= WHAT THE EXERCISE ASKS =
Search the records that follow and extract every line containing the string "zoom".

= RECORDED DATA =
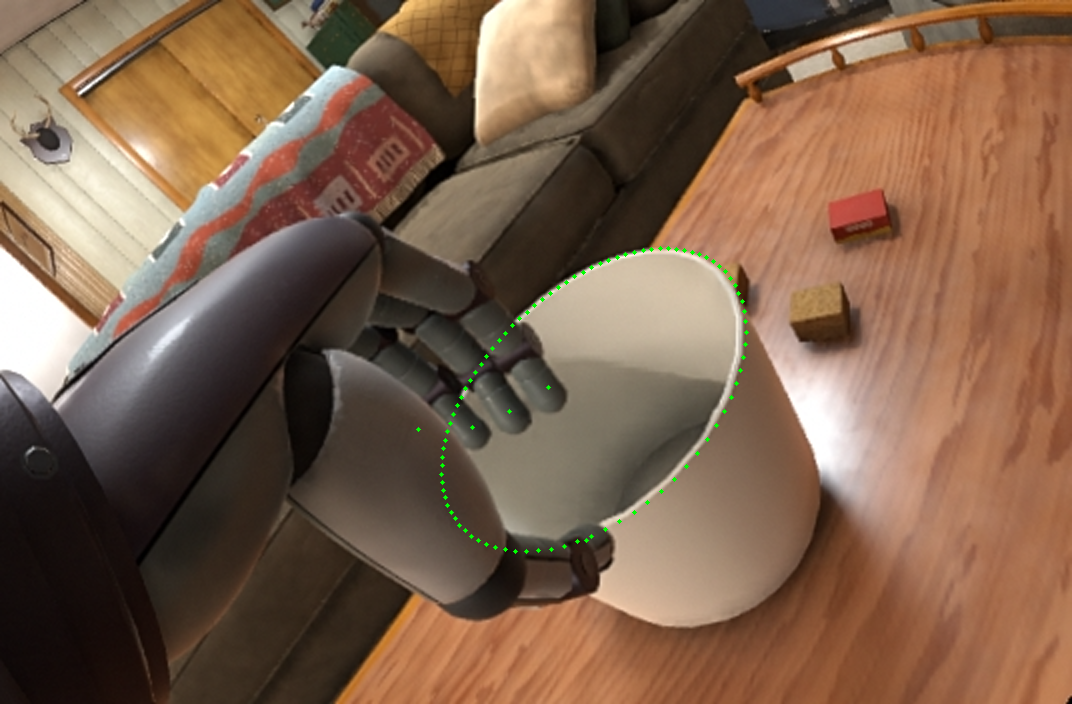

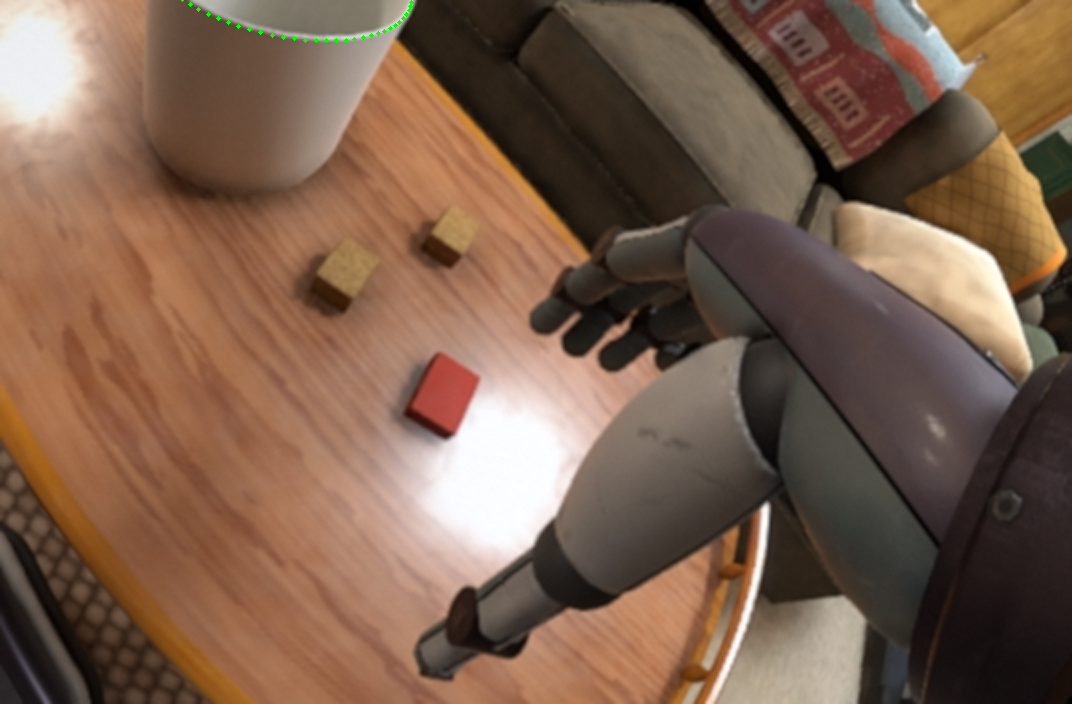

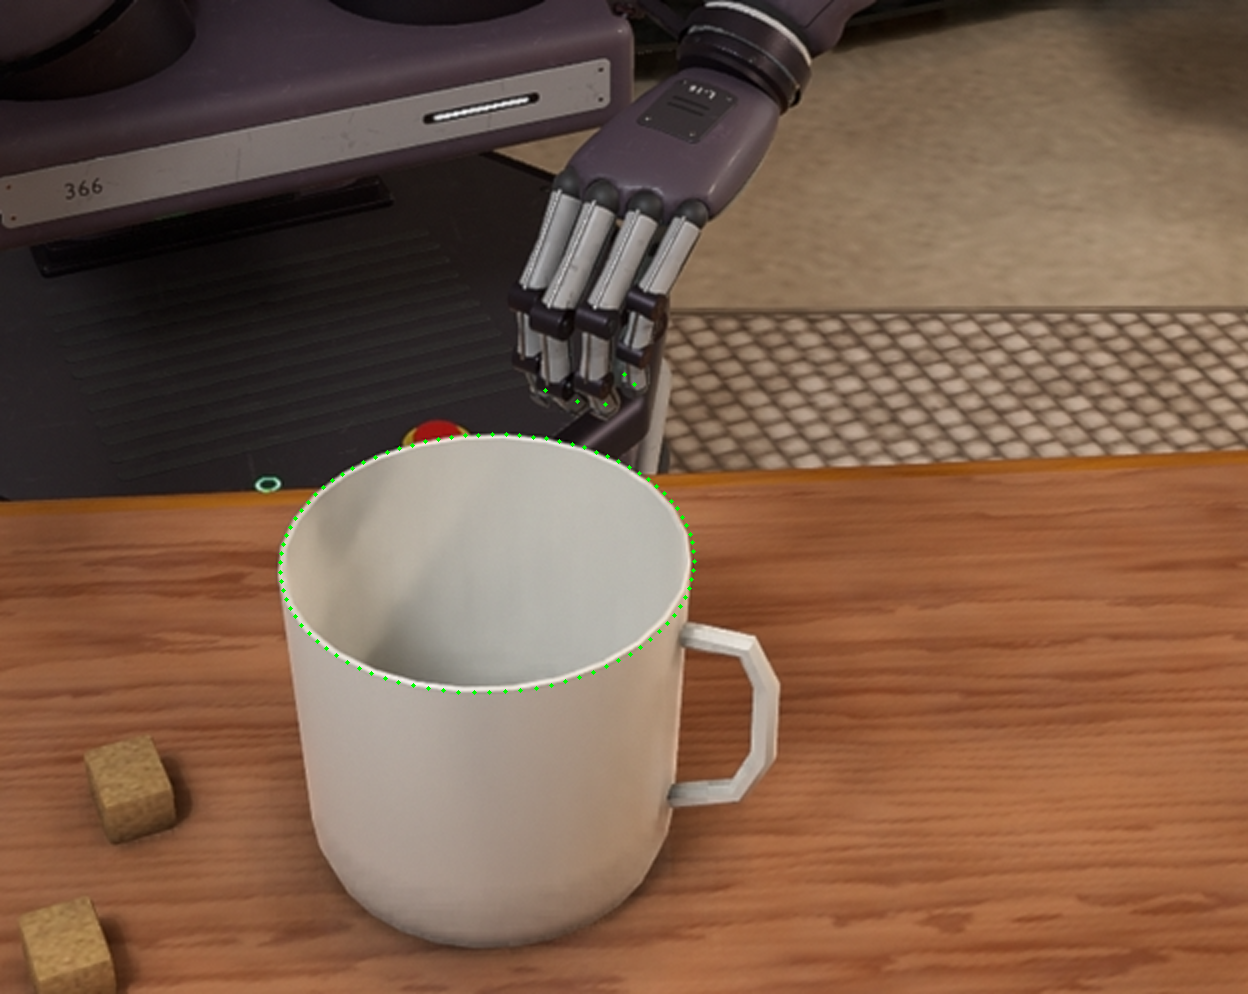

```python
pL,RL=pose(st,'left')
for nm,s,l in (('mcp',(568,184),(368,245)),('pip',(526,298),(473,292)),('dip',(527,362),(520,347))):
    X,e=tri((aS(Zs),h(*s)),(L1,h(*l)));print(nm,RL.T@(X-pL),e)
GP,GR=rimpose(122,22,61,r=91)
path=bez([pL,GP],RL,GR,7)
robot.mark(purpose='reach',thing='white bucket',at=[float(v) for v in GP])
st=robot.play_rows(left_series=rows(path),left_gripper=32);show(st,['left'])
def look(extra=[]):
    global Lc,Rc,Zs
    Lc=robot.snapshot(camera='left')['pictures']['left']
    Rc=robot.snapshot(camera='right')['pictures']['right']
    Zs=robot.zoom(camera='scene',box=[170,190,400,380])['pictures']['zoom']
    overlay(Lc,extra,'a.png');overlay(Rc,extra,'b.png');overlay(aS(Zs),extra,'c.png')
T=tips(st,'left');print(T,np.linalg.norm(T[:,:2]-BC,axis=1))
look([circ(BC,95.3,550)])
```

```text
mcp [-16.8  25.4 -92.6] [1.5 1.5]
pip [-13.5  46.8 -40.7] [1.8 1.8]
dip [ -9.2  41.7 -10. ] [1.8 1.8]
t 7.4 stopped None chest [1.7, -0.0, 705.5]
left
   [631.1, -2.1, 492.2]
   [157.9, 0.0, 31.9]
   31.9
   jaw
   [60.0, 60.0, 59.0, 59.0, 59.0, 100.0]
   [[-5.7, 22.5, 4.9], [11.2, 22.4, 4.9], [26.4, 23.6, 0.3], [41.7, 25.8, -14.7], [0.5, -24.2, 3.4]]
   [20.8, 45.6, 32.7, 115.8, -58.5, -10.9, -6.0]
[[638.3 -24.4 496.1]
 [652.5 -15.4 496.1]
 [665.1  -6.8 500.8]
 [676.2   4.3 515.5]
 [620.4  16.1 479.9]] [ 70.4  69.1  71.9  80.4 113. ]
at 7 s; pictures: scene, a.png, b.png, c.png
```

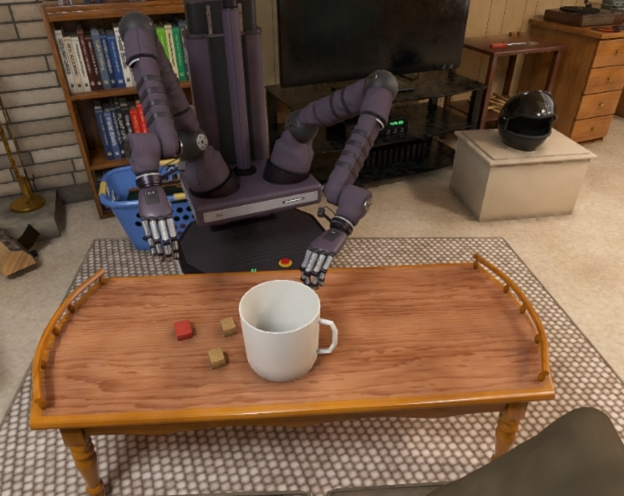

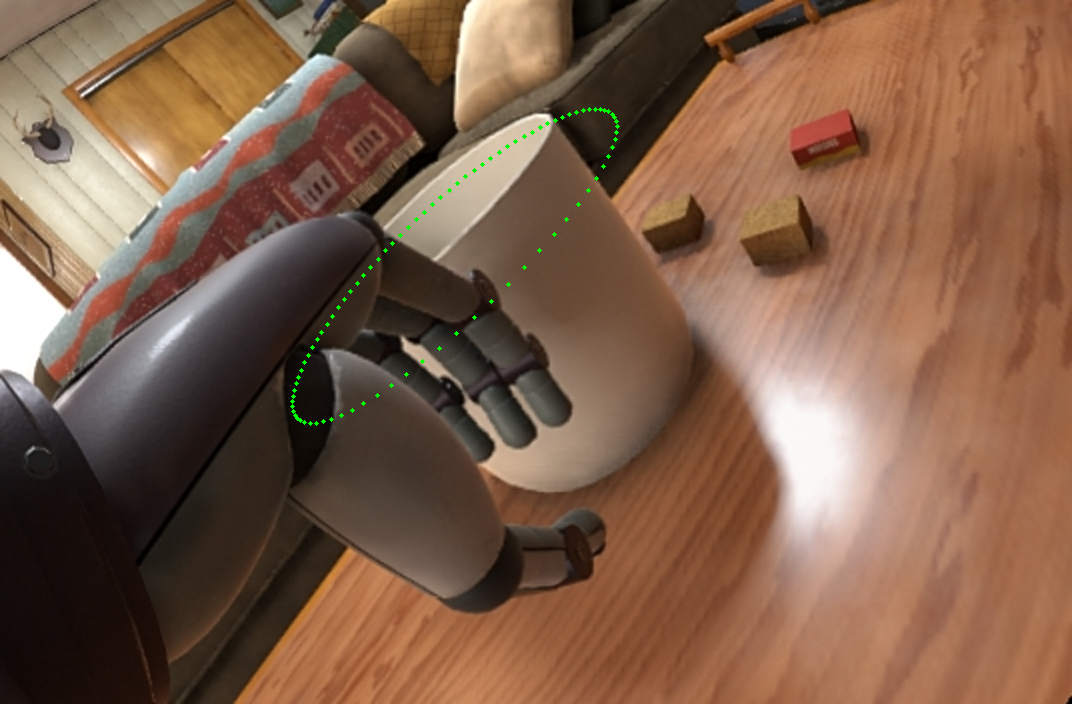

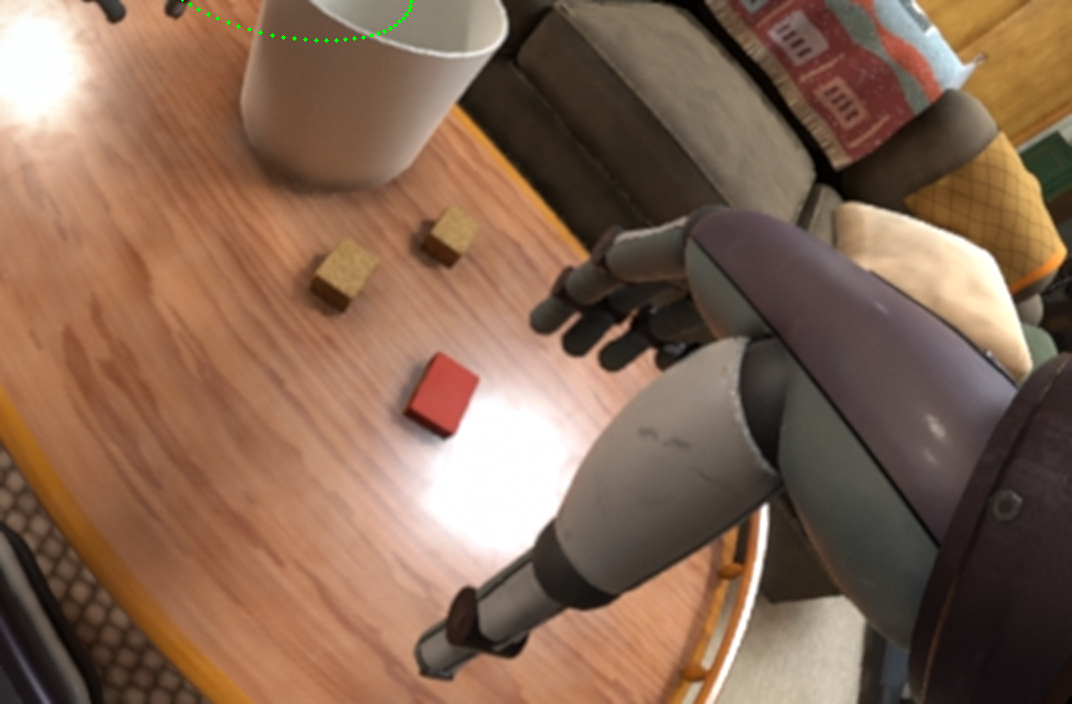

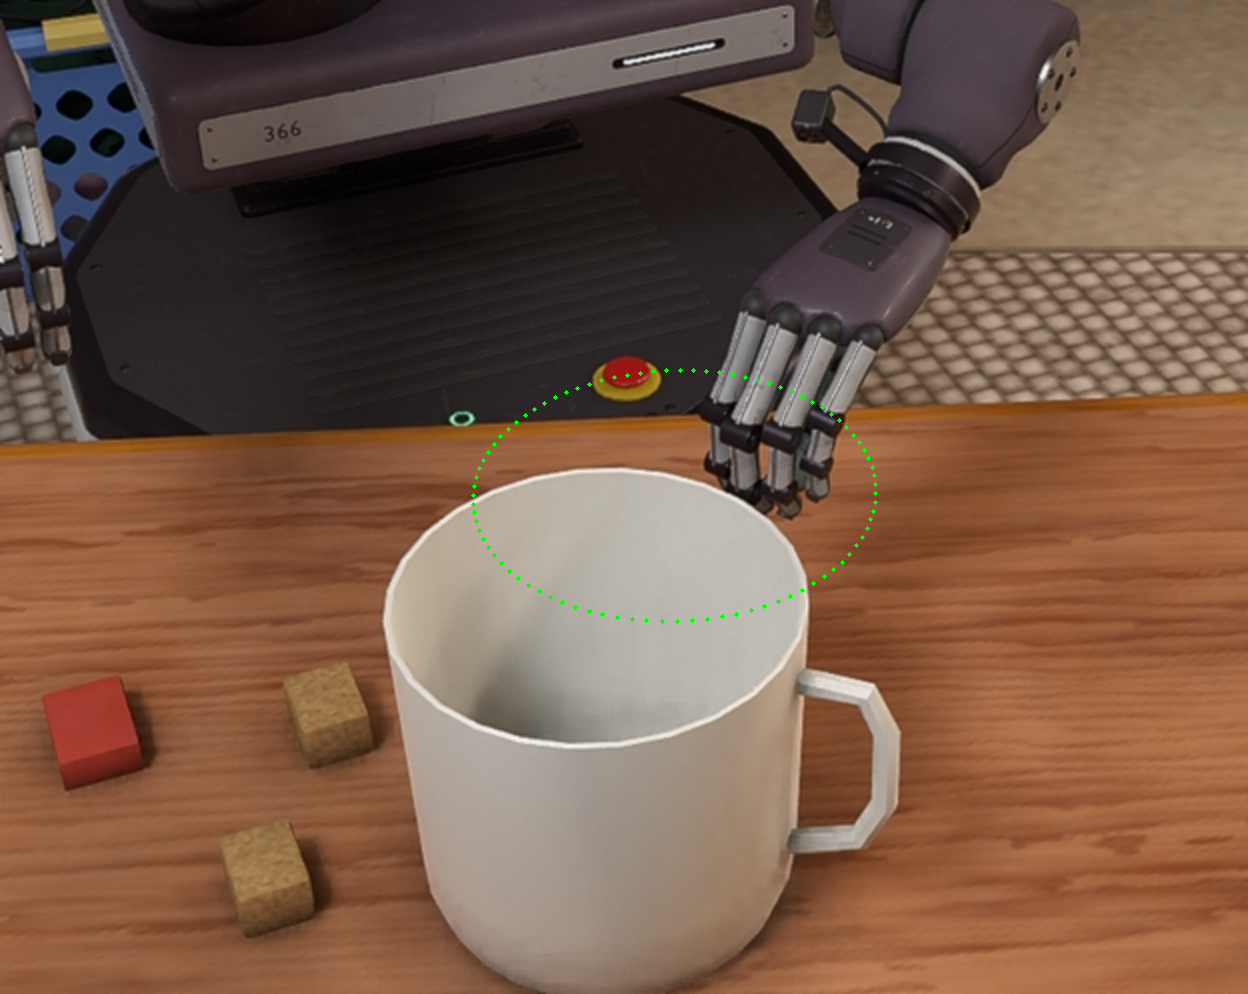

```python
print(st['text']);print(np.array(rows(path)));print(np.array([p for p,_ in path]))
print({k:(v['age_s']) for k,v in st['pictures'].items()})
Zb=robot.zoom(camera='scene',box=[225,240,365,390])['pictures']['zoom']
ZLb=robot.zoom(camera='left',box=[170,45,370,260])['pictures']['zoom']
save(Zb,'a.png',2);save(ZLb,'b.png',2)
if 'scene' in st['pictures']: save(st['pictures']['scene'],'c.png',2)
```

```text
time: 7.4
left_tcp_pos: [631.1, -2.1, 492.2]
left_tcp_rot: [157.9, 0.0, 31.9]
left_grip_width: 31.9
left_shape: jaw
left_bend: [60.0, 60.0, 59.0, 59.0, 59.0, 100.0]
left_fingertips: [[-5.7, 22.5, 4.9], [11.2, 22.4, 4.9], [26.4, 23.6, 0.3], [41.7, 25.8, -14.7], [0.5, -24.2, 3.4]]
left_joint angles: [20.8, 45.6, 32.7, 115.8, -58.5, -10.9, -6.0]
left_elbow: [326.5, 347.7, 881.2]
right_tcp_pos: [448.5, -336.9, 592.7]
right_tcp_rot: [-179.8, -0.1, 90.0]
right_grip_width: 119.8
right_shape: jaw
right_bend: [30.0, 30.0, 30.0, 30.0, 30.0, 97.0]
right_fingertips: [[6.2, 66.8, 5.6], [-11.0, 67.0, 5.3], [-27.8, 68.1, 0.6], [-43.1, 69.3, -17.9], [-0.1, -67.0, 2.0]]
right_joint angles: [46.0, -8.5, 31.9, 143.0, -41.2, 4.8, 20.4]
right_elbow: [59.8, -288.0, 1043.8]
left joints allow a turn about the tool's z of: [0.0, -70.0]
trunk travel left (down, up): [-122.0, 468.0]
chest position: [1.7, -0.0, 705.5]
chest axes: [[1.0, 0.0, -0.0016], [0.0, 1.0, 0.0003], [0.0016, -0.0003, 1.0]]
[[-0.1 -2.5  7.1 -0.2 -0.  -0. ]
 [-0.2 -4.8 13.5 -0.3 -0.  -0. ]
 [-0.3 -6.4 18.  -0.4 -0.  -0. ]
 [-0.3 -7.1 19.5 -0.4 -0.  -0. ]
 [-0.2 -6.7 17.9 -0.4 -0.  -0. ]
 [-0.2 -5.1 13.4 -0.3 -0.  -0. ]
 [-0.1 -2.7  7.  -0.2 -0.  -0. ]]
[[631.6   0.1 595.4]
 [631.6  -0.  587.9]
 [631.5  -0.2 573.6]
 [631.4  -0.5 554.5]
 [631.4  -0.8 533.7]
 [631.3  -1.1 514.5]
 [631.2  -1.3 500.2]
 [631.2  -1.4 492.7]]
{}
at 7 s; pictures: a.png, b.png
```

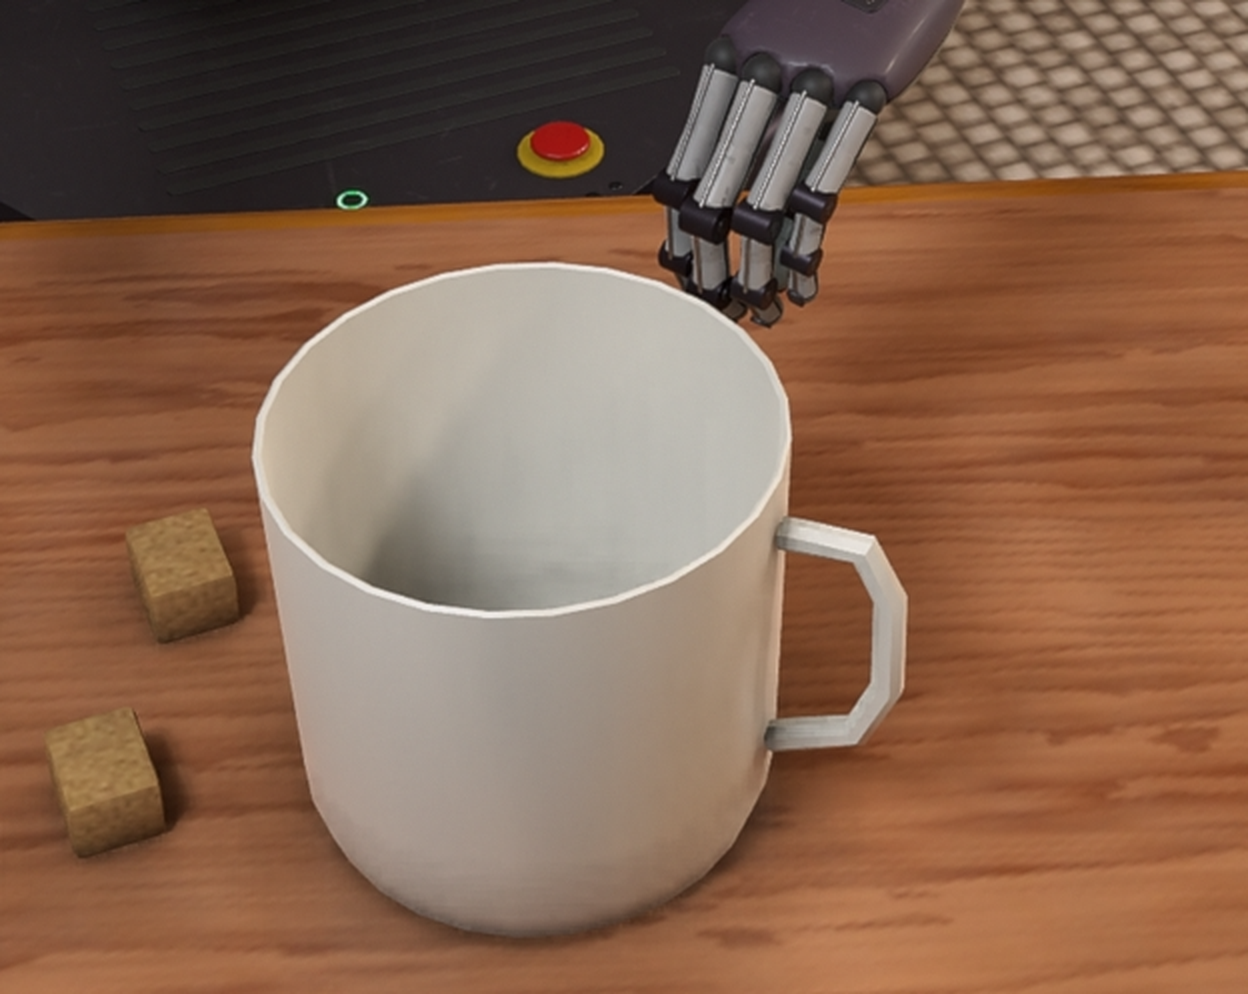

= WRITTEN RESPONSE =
    Zs=robot.zoom(camera='scene',box=[170,190,400,380])['pictures']['zoom']
Zb=robot.zoom(camera='scene',box=[225,240,365,390])['pictures']['zoom']
ZLb=robot.zoom(camera='left',box=[170,45,370,260])['pictures']['zoom']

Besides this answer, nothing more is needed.